Researchers of a study focused on identifying novel therapeutic targets for Alzheimer’s disease (AD) using Mendelian randomization (MR), a method helpful in repurposing licensed drugs and discovering new therapeutic targets. The researchers integrated druggable genes with blood and brain expression quantitative trait loci (eQTLs) to estimate their causal effects on AD. They validated identified genes through repeat studies with different eQTL data sources and explored potential mechanisms by evaluating the causal relationship between established AD markers.

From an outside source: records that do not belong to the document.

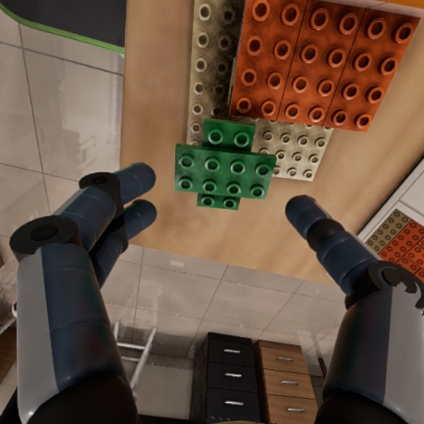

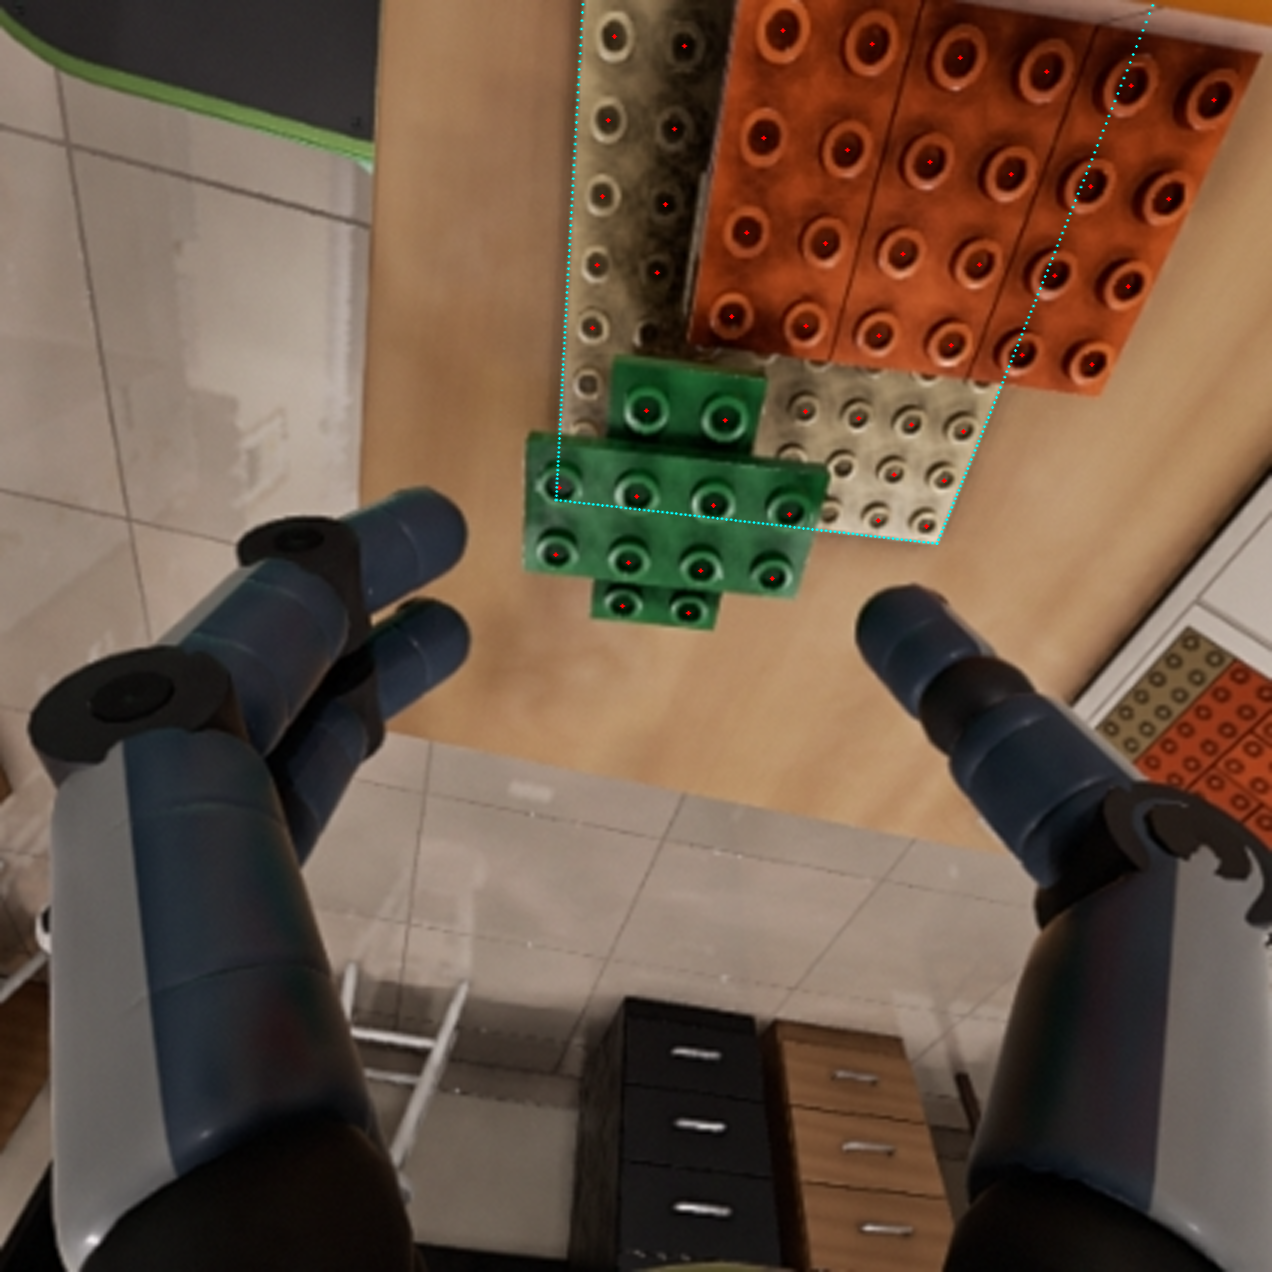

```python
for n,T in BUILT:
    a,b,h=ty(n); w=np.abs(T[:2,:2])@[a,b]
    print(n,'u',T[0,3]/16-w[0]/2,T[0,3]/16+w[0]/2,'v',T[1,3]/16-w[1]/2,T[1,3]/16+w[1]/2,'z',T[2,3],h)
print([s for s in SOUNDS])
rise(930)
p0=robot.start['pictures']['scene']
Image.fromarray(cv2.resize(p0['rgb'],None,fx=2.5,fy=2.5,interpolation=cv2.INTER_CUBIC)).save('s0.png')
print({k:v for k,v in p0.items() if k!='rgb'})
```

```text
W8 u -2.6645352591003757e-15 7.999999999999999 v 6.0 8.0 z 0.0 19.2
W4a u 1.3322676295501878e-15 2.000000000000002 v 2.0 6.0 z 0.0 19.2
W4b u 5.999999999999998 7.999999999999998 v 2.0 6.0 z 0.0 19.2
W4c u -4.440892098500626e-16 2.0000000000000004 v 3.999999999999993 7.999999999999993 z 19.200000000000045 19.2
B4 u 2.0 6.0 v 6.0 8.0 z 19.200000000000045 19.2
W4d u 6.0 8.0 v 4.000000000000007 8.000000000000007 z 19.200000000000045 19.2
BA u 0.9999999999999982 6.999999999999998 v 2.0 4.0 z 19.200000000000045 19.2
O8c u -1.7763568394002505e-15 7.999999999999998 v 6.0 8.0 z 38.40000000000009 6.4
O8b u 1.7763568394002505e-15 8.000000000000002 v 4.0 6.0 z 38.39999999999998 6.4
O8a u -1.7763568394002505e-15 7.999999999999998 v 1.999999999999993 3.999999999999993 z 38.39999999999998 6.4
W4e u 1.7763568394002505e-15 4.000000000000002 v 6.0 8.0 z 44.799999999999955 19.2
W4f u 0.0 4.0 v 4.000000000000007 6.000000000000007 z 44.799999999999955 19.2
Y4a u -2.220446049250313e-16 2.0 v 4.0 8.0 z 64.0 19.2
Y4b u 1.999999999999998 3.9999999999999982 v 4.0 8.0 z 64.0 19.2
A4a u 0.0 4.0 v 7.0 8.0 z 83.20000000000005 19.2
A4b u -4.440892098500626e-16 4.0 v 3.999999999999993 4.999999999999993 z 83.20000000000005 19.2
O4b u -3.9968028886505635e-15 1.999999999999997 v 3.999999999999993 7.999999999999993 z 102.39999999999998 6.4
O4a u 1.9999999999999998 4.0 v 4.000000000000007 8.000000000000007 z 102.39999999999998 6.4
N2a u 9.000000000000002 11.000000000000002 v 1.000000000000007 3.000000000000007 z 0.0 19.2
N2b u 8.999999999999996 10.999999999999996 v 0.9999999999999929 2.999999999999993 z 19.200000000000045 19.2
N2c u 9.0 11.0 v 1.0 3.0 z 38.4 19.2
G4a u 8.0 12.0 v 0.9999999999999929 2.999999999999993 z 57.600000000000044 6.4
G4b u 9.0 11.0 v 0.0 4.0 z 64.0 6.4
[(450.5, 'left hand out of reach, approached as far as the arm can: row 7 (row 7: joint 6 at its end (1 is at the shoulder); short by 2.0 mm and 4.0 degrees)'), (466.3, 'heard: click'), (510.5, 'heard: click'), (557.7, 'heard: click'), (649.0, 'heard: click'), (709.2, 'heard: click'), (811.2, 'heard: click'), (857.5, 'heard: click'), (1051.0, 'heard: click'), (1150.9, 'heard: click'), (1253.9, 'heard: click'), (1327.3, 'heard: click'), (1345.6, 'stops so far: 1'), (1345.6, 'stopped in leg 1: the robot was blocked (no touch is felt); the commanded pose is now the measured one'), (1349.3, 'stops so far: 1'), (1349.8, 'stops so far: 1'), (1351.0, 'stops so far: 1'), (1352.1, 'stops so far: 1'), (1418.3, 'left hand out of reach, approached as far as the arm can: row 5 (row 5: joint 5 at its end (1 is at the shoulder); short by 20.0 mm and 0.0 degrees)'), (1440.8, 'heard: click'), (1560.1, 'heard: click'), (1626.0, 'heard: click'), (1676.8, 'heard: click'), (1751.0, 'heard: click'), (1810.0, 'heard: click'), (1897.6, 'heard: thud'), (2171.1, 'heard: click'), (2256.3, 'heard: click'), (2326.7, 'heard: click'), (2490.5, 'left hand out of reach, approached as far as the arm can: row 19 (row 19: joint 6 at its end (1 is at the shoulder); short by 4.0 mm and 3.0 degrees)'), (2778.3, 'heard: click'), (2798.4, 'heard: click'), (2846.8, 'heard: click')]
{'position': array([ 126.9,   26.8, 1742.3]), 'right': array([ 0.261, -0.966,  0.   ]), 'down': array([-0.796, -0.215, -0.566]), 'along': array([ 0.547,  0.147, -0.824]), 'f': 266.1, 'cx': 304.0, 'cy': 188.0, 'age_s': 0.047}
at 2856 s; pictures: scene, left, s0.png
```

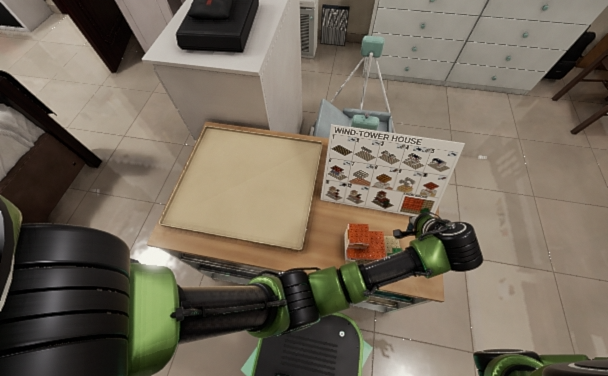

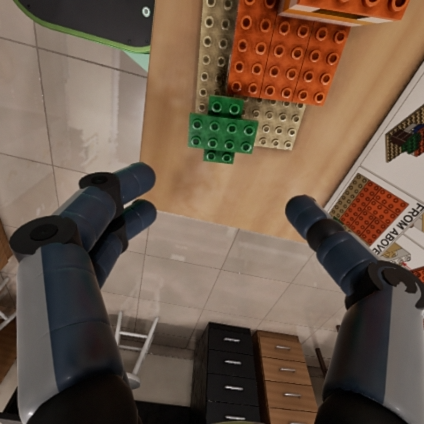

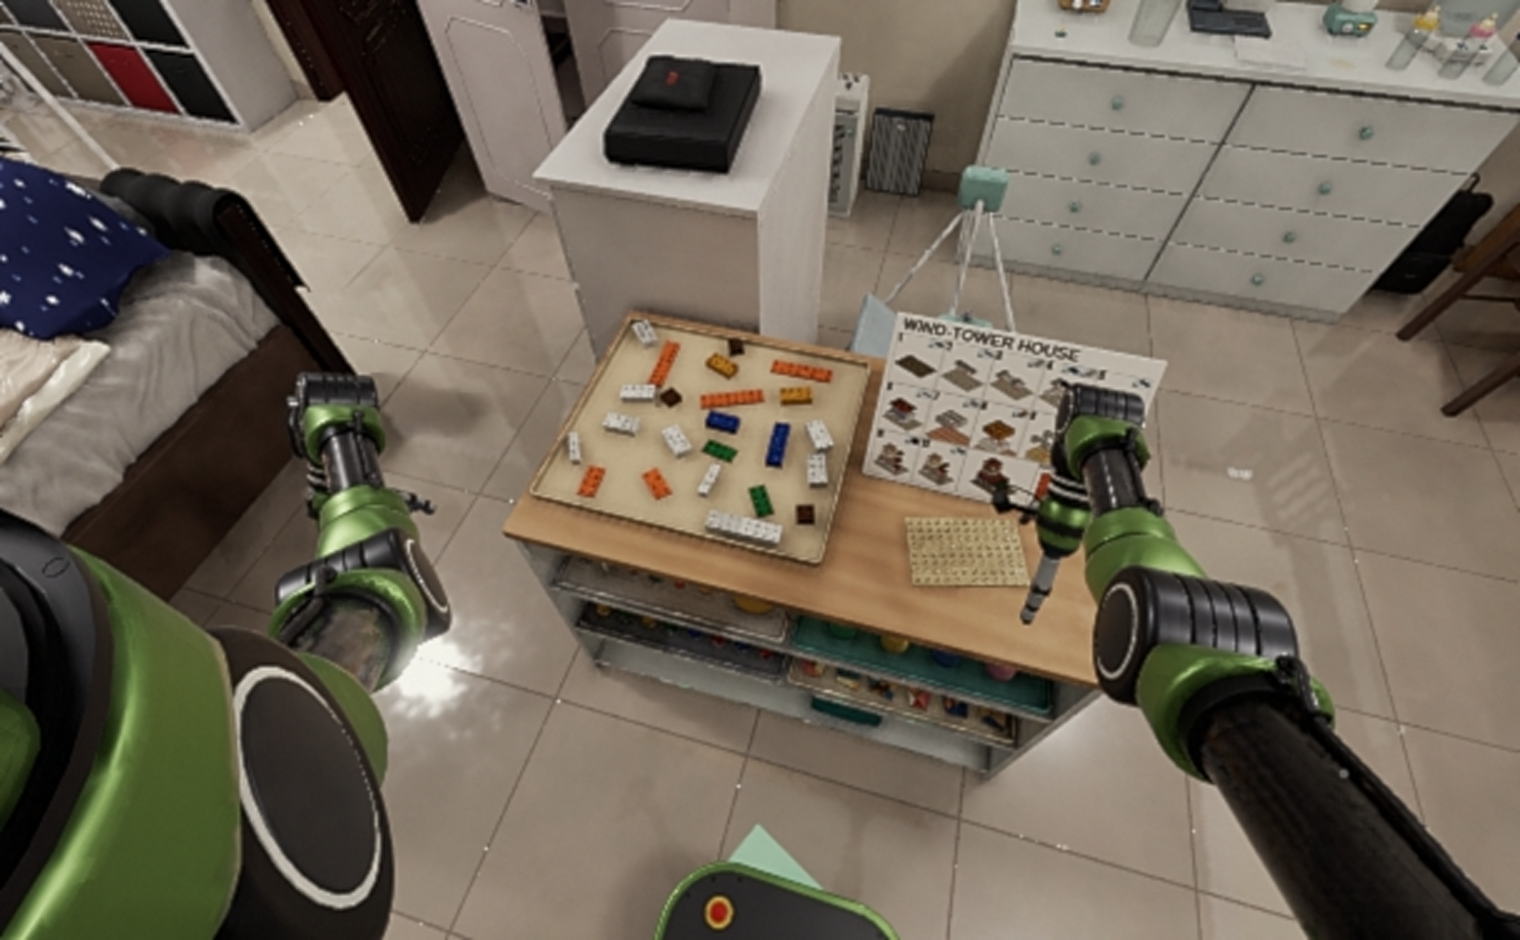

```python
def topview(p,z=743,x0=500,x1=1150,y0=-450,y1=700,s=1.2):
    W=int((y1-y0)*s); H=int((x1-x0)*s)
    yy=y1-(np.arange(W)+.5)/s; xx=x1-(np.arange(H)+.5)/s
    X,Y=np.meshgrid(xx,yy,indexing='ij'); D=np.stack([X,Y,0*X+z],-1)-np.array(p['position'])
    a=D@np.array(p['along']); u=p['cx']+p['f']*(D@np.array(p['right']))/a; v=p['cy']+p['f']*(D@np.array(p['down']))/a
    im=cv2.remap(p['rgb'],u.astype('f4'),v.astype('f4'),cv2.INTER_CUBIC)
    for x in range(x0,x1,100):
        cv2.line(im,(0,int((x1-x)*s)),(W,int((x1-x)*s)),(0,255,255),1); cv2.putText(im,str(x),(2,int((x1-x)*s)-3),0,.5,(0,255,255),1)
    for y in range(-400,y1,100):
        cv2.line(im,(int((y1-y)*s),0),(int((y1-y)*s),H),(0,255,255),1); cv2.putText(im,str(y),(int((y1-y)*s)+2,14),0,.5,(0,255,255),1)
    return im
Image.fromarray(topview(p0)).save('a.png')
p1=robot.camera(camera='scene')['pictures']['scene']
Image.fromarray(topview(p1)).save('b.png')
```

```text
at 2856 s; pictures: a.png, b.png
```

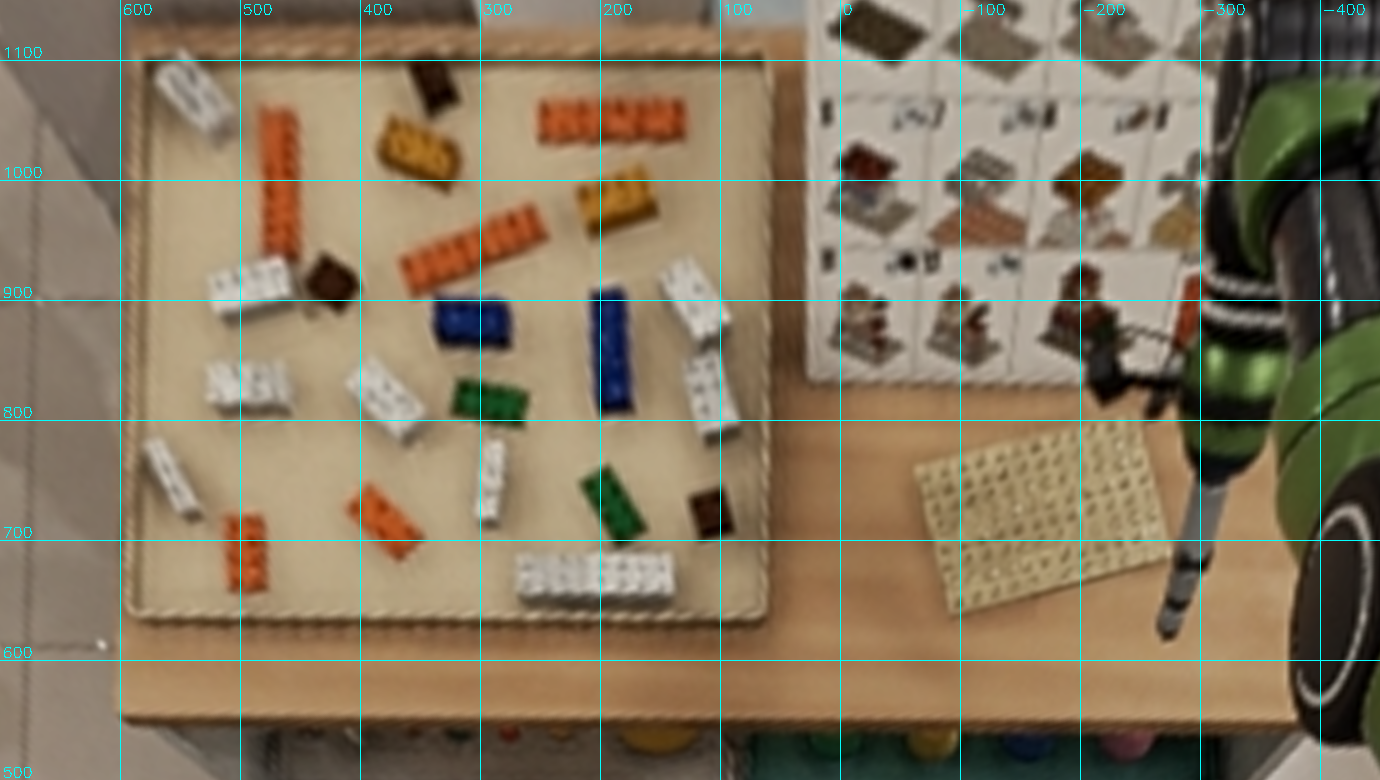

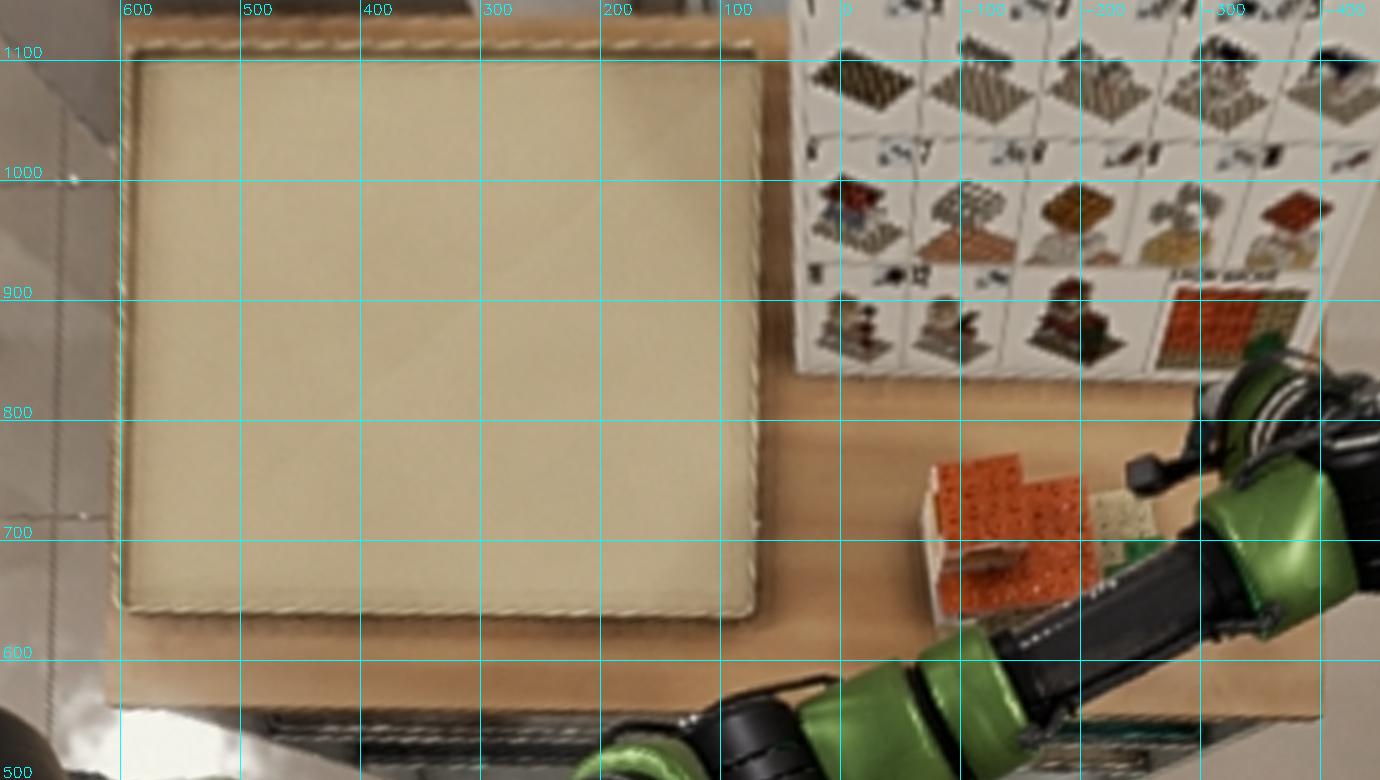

Out of 5883 unique druggable genes, 33 were identified as potential targets for AD in at least one dataset, and 5 of these were validated in different datasets. Three genes—epoxide hydrolase 2 (EPHX2), SERPINB1, and SIGLEC11—showed significant potential in both blood and brain tissues. EPHX2 was noted to possibly influence the pathogenesis of AD by affecting the hippocampal volume. Consequently, the study underscores the genetic evidence supporting the therapeutic potential of these genes, aiding in prioritizing future drug development for AD.
Reference: Su WM, Gu XJ, Dou M, et al. Systematic druggable genome-wide Mendelian randomisation identifies therapeutic targets for Alzheimer’s disease. J Neurol Neurosurg Psychiatry. 2023;94(11):954-961. doi: 10.1136/jnnp-2023-331142.